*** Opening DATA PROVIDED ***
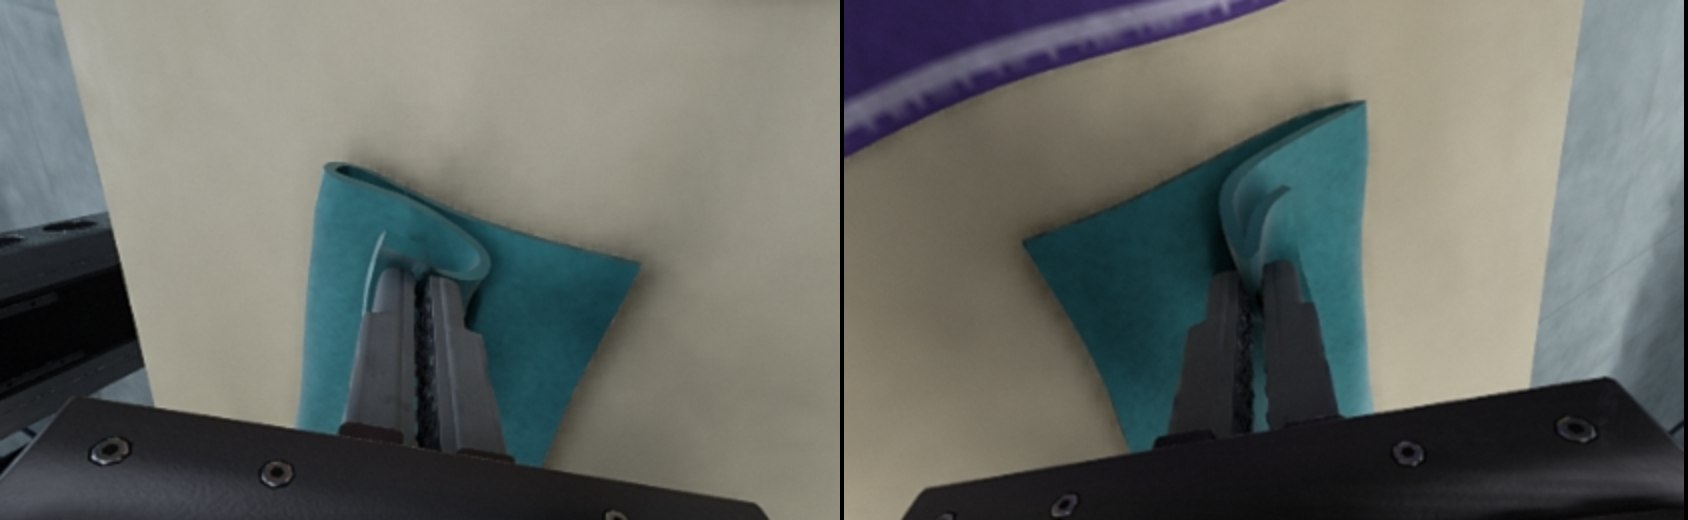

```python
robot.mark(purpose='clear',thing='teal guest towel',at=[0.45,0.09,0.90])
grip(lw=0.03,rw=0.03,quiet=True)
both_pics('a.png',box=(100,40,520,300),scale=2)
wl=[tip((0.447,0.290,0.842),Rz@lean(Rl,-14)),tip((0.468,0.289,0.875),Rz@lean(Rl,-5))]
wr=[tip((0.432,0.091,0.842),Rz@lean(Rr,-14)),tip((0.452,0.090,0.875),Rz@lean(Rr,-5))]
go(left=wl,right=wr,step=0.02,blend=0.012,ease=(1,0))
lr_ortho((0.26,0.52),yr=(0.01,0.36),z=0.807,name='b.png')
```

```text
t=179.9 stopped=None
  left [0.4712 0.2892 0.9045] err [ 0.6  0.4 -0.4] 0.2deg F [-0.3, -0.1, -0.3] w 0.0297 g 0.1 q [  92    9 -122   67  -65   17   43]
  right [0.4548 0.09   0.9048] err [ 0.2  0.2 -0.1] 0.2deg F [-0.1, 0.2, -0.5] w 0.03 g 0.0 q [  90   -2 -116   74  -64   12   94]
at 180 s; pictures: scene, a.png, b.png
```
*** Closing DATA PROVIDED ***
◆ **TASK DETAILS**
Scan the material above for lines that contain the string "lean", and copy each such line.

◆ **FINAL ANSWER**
wl=[tip((0.447,0.290,0.842),Rz@lean(Rl,-14)),tip((0.468,0.289,0.875),Rz@lean(Rl,-5))]
wr=[tip((0.432,0.091,0.842),Rz@lean(Rr,-14)),tip((0.452,0.090,0.875),Rz@lean(Rr,-5))]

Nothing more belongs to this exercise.